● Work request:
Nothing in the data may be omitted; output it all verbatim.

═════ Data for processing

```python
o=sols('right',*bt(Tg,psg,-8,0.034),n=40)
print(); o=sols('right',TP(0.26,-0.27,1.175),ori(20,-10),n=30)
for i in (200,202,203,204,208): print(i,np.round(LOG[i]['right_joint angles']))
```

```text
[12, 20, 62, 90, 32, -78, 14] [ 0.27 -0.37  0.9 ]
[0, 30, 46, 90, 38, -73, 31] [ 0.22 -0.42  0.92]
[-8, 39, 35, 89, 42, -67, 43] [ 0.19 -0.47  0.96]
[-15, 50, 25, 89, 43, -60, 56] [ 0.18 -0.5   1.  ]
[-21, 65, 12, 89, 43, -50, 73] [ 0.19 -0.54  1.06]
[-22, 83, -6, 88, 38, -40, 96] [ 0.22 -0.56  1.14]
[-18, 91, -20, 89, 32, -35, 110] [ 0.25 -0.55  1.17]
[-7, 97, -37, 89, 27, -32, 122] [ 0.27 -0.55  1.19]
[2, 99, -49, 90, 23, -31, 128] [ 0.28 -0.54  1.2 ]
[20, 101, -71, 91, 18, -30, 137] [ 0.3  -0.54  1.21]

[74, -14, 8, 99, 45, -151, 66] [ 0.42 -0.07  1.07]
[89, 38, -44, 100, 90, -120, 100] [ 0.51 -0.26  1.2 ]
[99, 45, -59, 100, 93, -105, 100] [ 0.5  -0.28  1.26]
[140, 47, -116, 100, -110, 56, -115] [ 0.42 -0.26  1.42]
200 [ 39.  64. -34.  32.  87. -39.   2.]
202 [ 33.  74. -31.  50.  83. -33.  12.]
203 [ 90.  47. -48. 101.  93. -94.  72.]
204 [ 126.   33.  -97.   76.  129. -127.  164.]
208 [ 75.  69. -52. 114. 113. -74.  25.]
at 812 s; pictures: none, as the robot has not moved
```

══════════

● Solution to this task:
```python
o=sols('right',*bt(Tg,psg,-8,0.034),n=40)
print(); o=sols('right',TP(0.26,-0.27,1.175),ori(20,-10),n=30)
for i in (200,202,203,204,208): print(i,np.round(LOG[i]['right_joint angles']))
```

```text
[12, 20, 62, 90, 32, -78, 14] [ 0.27 -0.37  0.9 ]
[0, 30, 46, 90, 38, -73, 31] [ 0.22 -0.42  0.92]
[-8, 39, 35, 89, 42, -67, 43] [ 0.19 -0.47  0.96]
[-15, 50, 25, 89, 43, -60, 56] [ 0.18 -0.5   1.  ]
[-21, 65, 12, 89, 43, -50, 73] [ 0.19 -0.54  1.06]
[-22, 83, -6, 88, 38, -40, 96] [ 0.22 -0.56  1.14]
[-18, 91, -20, 89, 32, -35, 110] [ 0.25 -0.55  1.17]
[-7, 97, -37, 89, 27, -32, 122] [ 0.27 -0.55  1.19]
[2, 99, -49, 90, 23, -31, 128] [ 0.28 -0.54  1.2 ]
[20, 101, -71, 91, 18, -30, 137] [ 0.3  -0.54  1.21]

[74, -14, 8, 99, 45, -151, 66] [ 0.42 -0.07  1.07]
[89, 38, -44, 100, 90, -120, 100] [ 0.51 -0.26  1.2 ]
[99, 45, -59, 100, 93, -105, 100] [ 0.5  -0.28  1.26]
[140, 47, -116, 100, -110, 56, -115] [ 0.42 -0.26  1.42]
200 [ 39.  64. -34.  32.  87. -39.   2.]
202 [ 33.  74. -31.  50.  83. -33.  12.]
203 [ 90.  47. -48. 101.  93. -94.  72.]
204 [ 126.   33.  -97.   76.  129. -127.  164.]
208 [ 75.  69. -52. 114. 113. -74.  25.]
at 812 s; pictures: none, as the robot has not moved
```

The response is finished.